A corrida de Isle of Man TT reivindica as mortes dos corredores de número 249 e 250



A corrida de Isle of Man TT reivindica as mortes dos corredores de número 249 e 250

Paul Shoesmith. Foto: Cortesia de Ilha de Mann TT





The Isle of Man TT (Troféu Turístico) é uma das corridas de motocicleta mais perigosas da Terra. Realizado no Snaefell Mountain Course na Ilha de Man, foi realizado pela primeira vez em 1907 (então com o nome de International Auto-Cycle Tourist Trophy) e foi praticamente contínuo, exceto por cinco anos durante a Primeira Guerra Mundial, 6 anos durante A Segunda Guerra Mundial e alguns boicotes de motociclistas na década de 1970 por questões de segurança.

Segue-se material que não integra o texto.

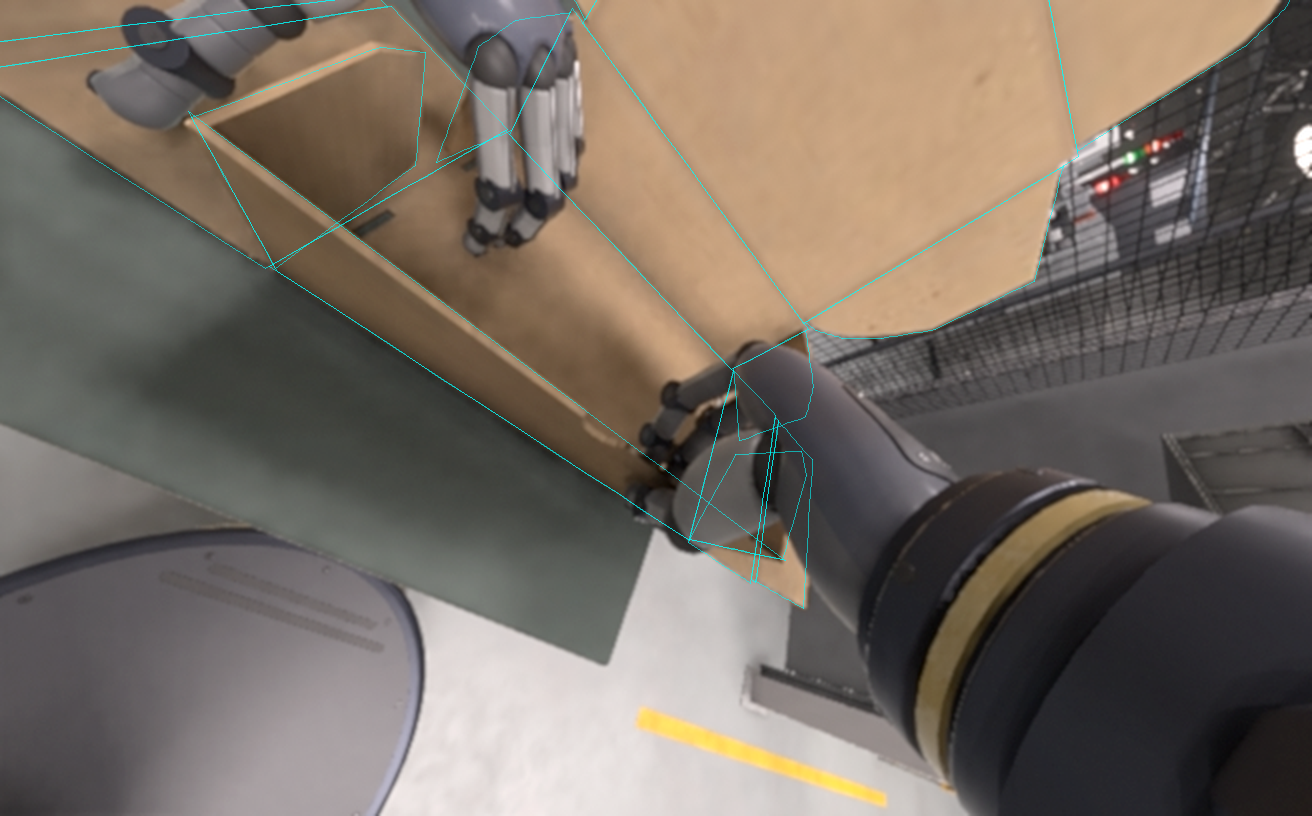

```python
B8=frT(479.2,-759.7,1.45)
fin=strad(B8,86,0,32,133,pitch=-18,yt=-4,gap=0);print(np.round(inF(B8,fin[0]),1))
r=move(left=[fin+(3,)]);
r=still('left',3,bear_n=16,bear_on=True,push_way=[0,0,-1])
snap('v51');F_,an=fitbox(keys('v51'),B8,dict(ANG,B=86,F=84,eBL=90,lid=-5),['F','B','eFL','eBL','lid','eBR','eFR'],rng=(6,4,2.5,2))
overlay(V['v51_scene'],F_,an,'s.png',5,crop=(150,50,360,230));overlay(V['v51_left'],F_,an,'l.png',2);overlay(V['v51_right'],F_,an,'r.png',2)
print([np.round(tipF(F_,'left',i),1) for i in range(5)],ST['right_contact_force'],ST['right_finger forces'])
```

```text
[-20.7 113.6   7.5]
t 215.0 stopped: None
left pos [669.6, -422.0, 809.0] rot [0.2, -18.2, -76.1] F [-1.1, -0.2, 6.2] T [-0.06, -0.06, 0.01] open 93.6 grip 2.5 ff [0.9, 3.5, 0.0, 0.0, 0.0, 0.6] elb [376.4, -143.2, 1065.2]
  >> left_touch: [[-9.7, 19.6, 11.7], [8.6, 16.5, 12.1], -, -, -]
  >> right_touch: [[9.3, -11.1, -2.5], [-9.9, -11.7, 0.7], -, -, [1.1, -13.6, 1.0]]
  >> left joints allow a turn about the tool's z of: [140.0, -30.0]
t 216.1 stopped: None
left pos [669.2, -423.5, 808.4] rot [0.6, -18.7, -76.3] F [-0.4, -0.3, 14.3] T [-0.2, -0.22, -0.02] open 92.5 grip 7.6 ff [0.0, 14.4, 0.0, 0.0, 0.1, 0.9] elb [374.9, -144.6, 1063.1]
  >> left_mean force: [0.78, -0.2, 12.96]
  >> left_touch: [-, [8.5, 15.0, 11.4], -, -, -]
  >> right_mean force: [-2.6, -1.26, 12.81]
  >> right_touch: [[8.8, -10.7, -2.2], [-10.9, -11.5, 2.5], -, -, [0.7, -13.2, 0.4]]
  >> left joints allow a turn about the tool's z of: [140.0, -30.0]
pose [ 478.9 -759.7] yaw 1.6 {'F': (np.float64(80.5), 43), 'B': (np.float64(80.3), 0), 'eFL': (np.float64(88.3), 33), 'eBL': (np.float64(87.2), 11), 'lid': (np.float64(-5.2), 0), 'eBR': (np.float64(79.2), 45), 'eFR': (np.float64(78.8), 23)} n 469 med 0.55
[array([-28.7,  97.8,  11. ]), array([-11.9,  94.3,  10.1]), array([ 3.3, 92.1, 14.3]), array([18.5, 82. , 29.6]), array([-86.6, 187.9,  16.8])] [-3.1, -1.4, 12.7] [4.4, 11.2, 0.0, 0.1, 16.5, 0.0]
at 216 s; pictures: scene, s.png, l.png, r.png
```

Essas preocupações com a segurança são muito reais a cada ano, já que os passageiros normalmente viajam perto de 320 km / h (e às vezes até mais) enquanto fazem curvas montanhosas e fechadas no percurso de 37 milhas em um piscar de olhos. Apenas neste fim de semana, a versão 2016 começou, e não demorou muito para que duas mortes ocorressem.

Piloto de sidecar Dwight Beare, 27, caiu no dia de abertura (sábado, 4 de junho) e perdeu a vida . Seu passageiro Benjamin Binns sobreviveu ao acidente e foi descrito como estável com fratura no tornozelo. Como notas da BBC , a corrida foi imediatamente marcada com bandeira vermelha, mas reiniciada no final do dia.

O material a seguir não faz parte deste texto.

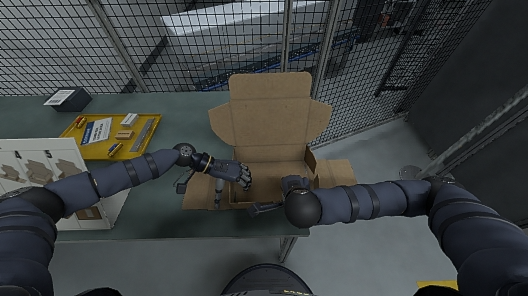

O sidecar abrigando Dwight Beare e Benjamin Binns. Foto: Cortesia de Ilha de Man TT



Foi quando Paul Shoesmith, de 50 anos ele mesmo teve um acidente fatal - Shoesmith era pai de quatro filhos. Beare e Shoesmith são mortes 249 e 250 em todo o Isle of Man TT's em execução (quando combinado com a versão amadora do TT, o Grande Prêmio Manx , e remonta à época em que era o Troféu Internacional de Ciclismo Turístico). Esse é um número surpreendente e nos faz pensar por que continua a acontecer quando está deixando os filhos crescerem sem pais.

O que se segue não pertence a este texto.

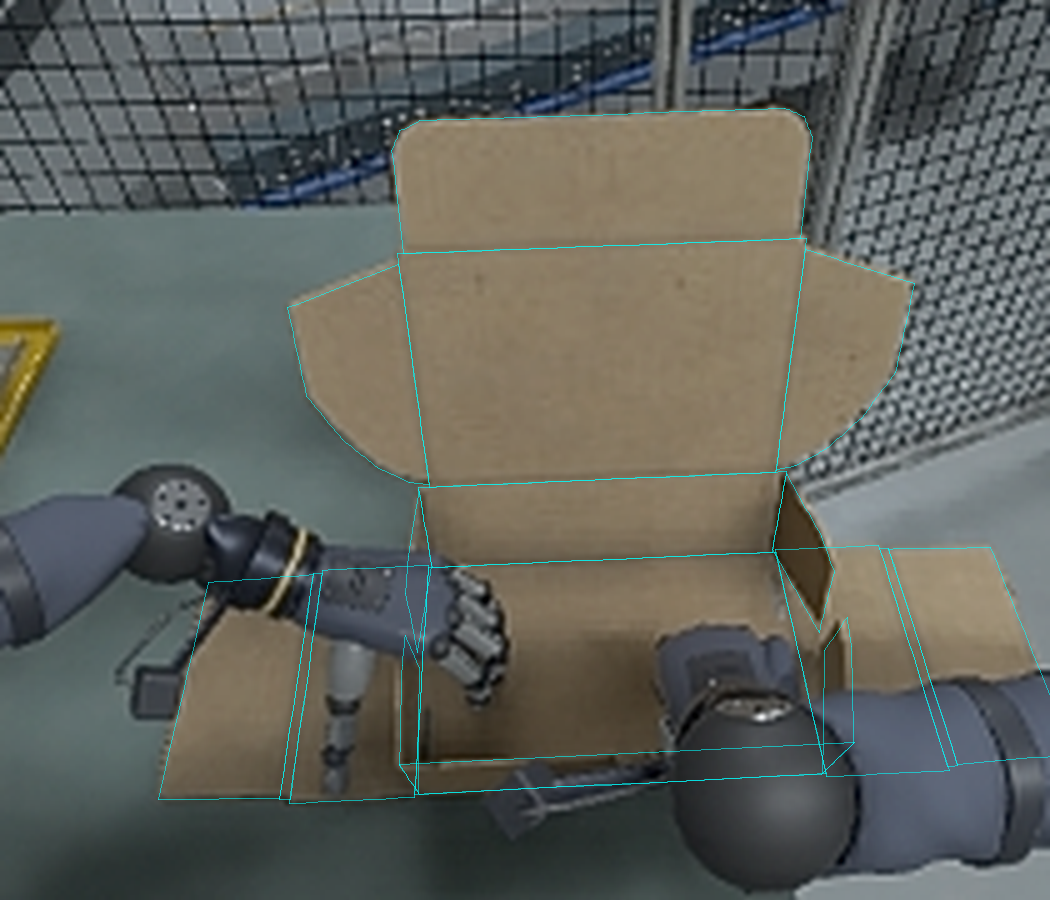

Abaixo está o vídeo POV do novo recorde estabelecido por Michael Dunlop este ano para a volta mais rápida de TT Superbike de todos os tempos. Dê uma olhada e veja se você consegue decifrar algo que realmente está acontecendo.

Tudo é um borrão total. Uma vacilada errada, uma pedra no curso ou um pássaro voando na sua frente é o suficiente para acabar com tudo. Eu entendo a herança, a história e o prestígio que o TT carrega - Eu entendo, a maioria desses caras são veteranos no auge e a morte é o risco que o esporte acarreta. Mas quando as chances são mais prováveis ​​de você se machucar do que não, qual é a recompensa real? Porque isso não é risco nesse ponto, mas sim certeza e algo embutido que está fadado a acontecer com você.

Em 2012, o Jalopnik tinha uma história maravilhosa sobre a história do TT e é um absurdo ser a corrida de automobilismo mais perigosa do mundo. Eles apontaram então que, em média, cerca de duas mortes ocorrem a cada ano, e que os pilotos conscientemente aceitam a morte como parte da ampliação dos limites do que é certamente o escalão do motociclismo.

Não sou motociclista e não pretendo dizer que os adultos não podem tomar suas próprias decisões, nem estou dizendo que a corrida deve ser proibida. Eu só quero questionar como essas mortes são tratadas e vistas, porque a vida humana é preciosa e se o TT pode apenas evocar alguns Cortador de biscoito , estilo de comunicado à imprensa passagens curtas sobre homens que morreram por isso, então fica claro que se trata de um problema sistêmico. As pessoas envolvidas estão muito insensíveis às mortes que acontecem todos os anos e estão muito dispostas a considerar isso como uma parte natural da corrida, e isso é um problema.